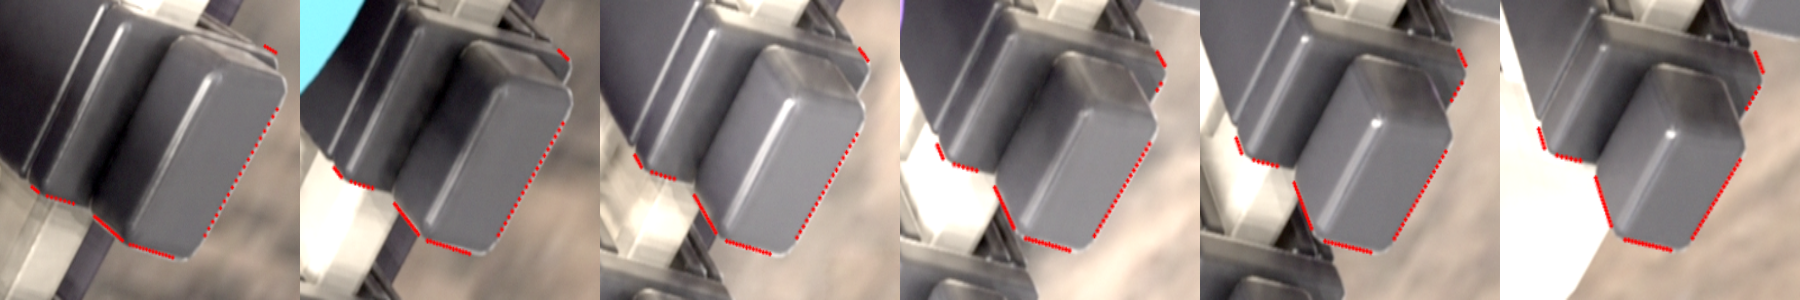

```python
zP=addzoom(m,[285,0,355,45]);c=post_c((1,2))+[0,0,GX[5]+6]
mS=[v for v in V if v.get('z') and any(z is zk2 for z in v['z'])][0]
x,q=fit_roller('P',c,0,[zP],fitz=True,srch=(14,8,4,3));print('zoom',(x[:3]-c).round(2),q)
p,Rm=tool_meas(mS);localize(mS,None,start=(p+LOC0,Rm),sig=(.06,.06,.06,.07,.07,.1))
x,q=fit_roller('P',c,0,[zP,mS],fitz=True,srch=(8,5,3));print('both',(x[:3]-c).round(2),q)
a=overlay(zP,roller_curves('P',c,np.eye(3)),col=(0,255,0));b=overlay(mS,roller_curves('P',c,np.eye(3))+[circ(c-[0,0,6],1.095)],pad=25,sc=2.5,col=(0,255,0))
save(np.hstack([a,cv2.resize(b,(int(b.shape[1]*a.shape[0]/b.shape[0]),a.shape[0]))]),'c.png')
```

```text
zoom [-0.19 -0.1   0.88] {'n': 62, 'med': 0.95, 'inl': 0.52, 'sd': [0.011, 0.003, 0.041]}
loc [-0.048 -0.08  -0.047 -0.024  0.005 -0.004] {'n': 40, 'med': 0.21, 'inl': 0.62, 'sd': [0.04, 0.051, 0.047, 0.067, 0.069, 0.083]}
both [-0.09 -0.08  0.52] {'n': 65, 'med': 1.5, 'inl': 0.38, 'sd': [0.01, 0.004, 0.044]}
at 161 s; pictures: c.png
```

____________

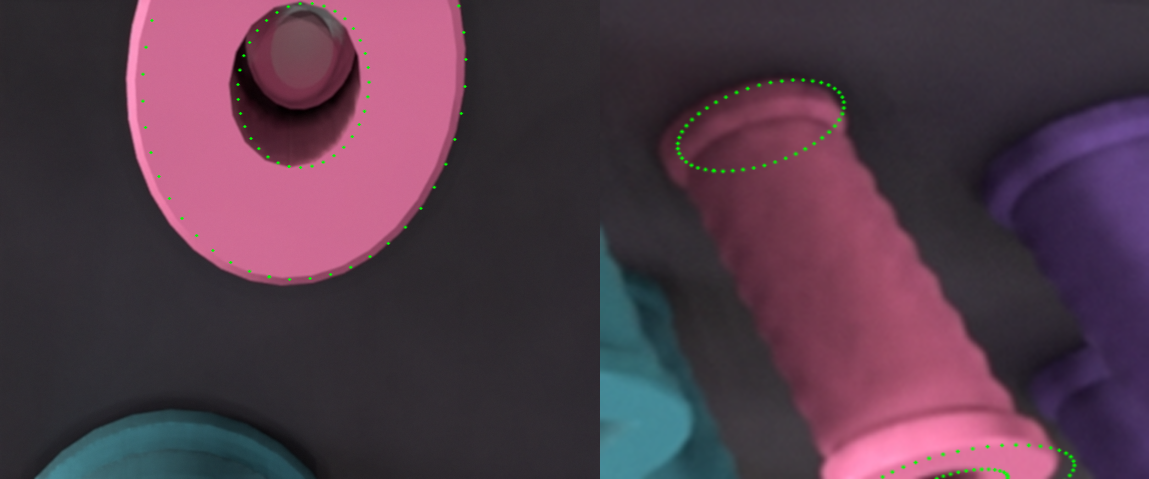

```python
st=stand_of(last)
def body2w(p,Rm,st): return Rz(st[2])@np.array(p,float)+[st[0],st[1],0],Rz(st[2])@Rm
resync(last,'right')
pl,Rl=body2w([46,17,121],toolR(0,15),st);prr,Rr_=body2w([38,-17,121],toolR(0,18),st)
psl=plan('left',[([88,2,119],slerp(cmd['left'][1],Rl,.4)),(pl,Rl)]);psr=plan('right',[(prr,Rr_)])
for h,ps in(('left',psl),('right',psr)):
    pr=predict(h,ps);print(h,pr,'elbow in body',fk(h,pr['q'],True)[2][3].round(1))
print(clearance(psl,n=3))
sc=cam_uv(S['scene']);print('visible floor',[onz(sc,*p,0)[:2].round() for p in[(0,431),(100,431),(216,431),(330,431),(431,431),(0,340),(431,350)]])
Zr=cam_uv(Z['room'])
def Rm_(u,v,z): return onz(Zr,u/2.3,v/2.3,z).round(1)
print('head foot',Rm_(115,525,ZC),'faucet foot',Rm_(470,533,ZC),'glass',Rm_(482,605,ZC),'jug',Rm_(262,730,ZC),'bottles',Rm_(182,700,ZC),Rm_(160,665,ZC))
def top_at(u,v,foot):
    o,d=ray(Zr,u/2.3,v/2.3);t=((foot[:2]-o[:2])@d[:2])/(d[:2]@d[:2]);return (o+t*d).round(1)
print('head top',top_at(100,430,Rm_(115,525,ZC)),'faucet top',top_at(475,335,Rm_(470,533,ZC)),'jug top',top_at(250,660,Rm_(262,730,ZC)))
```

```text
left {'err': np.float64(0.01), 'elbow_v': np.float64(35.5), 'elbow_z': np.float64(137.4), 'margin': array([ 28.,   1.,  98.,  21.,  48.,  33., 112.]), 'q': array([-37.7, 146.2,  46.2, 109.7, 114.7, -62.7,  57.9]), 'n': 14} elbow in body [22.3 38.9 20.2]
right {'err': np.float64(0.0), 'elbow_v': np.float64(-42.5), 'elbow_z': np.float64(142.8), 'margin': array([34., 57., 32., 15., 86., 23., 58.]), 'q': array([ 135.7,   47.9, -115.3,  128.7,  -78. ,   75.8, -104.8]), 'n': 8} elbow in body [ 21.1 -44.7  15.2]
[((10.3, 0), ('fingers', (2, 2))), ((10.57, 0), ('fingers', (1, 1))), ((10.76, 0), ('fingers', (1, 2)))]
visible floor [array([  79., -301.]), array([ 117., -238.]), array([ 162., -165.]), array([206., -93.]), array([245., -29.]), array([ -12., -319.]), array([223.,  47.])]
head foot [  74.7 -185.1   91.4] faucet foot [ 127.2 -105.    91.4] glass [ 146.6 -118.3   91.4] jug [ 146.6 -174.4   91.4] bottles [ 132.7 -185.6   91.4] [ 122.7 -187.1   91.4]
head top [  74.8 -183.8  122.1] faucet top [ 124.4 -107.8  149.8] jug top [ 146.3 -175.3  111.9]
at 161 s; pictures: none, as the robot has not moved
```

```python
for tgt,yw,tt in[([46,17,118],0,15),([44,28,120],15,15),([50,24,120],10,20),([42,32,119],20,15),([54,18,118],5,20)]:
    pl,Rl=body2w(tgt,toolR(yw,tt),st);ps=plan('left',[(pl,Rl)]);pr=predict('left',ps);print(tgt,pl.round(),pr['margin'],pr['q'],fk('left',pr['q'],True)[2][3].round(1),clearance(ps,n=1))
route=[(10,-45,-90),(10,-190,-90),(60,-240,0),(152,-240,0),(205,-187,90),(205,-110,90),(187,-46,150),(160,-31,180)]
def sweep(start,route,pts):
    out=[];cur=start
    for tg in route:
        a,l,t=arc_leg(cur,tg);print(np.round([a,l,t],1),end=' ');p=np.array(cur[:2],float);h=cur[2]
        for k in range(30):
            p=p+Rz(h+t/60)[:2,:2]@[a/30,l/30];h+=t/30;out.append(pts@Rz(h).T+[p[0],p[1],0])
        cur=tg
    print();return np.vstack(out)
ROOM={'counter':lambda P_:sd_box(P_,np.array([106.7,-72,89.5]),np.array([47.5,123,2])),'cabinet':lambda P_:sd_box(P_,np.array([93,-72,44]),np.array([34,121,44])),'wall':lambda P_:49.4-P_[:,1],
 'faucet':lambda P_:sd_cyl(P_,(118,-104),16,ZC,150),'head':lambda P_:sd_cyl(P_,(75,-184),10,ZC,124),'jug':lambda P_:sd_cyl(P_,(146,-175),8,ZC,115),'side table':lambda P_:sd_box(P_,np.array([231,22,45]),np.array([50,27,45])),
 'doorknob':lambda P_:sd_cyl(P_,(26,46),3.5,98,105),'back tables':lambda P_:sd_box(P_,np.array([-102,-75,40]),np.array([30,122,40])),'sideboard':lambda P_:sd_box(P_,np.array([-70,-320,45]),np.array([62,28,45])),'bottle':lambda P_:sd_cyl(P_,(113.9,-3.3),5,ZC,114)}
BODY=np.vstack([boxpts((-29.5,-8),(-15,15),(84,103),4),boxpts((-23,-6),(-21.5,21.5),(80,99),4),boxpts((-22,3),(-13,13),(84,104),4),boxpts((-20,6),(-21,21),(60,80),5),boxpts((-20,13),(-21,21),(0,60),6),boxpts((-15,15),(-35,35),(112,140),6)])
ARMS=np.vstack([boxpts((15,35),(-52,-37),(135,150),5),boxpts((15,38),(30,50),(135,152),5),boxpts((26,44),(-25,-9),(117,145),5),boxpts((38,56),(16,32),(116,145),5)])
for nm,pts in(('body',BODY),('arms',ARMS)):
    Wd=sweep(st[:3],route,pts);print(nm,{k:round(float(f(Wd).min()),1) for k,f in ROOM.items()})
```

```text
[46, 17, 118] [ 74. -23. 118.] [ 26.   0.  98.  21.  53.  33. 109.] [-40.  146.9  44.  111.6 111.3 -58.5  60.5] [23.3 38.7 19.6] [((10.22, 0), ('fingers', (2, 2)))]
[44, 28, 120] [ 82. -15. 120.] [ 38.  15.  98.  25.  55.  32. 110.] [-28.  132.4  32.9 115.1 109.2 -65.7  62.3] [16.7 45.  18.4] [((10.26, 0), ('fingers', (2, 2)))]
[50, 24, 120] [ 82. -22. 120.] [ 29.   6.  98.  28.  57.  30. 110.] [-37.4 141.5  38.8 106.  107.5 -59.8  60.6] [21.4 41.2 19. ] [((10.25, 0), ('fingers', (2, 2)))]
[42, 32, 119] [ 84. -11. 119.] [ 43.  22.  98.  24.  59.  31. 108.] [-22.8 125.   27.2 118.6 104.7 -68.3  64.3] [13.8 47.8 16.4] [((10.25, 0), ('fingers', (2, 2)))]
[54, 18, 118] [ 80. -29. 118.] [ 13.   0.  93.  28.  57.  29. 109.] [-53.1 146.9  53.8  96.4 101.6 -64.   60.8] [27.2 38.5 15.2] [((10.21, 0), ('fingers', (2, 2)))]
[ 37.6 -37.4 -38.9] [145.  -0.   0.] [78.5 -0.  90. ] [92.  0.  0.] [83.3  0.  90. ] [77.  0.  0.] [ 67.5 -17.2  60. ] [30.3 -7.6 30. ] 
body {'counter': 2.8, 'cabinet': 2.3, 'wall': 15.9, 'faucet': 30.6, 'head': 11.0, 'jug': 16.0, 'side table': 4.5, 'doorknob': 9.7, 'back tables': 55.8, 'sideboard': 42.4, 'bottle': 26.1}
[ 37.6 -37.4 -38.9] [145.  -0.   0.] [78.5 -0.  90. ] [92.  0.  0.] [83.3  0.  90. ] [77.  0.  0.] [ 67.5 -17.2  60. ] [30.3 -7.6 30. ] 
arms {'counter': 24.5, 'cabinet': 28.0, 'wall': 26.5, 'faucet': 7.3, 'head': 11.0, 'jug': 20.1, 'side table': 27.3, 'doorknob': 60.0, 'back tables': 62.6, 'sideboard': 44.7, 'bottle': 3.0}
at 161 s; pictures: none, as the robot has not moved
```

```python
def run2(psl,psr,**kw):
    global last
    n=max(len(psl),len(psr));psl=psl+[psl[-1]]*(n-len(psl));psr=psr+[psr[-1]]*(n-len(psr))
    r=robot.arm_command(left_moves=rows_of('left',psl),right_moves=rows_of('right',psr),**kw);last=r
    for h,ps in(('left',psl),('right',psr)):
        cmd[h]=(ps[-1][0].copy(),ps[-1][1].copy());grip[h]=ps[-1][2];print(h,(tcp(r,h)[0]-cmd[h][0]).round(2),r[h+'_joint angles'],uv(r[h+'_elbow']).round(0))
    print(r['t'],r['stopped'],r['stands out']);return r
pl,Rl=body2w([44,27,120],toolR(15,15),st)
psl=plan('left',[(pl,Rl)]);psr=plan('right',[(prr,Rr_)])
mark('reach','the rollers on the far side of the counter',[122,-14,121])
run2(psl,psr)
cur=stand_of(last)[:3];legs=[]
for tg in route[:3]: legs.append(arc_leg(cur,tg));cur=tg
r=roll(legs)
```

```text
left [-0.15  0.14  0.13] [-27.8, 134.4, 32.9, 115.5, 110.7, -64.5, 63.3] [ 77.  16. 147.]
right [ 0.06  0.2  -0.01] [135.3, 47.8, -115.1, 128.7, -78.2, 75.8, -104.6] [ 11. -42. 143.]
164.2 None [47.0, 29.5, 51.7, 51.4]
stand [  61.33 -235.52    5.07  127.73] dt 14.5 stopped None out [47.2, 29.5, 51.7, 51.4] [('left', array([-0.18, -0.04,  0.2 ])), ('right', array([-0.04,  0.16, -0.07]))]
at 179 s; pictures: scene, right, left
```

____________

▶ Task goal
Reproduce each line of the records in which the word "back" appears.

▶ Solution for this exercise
 'doorknob':lambda P_:sd_cyl(P_,(26,46),3.5,98,105),'back tables':lambda P_:sd_box(P_,np.array([-102,-75,40]),np.array([30,122,40])),'sideboard':lambda P_:sd_box(P_,np.array([-70,-320,45]),np.array([62,28,45])),'bottle':lambda P_:sd_cyl(P_,(113.9,-3.3),5,ZC,114)}
body {'counter': 2.8, 'cabinet': 2.3, 'wall': 15.9, 'faucet': 30.6, 'head': 11.0, 'jug': 16.0, 'side table': 4.5, 'doorknob': 9.7, 'back tables': 55.8, 'sideboard': 42.4, 'bottle': 26.1}
arms {'counter': 24.5, 'cabinet': 28.0, 'wall': 26.5, 'faucet': 7.3, 'head': 11.0, 'jug': 20.1, 'side table': 27.3, 'doorknob': 60.0, 'back tables': 62.6, 'sideboard': 44.7, 'bottle': 3.0}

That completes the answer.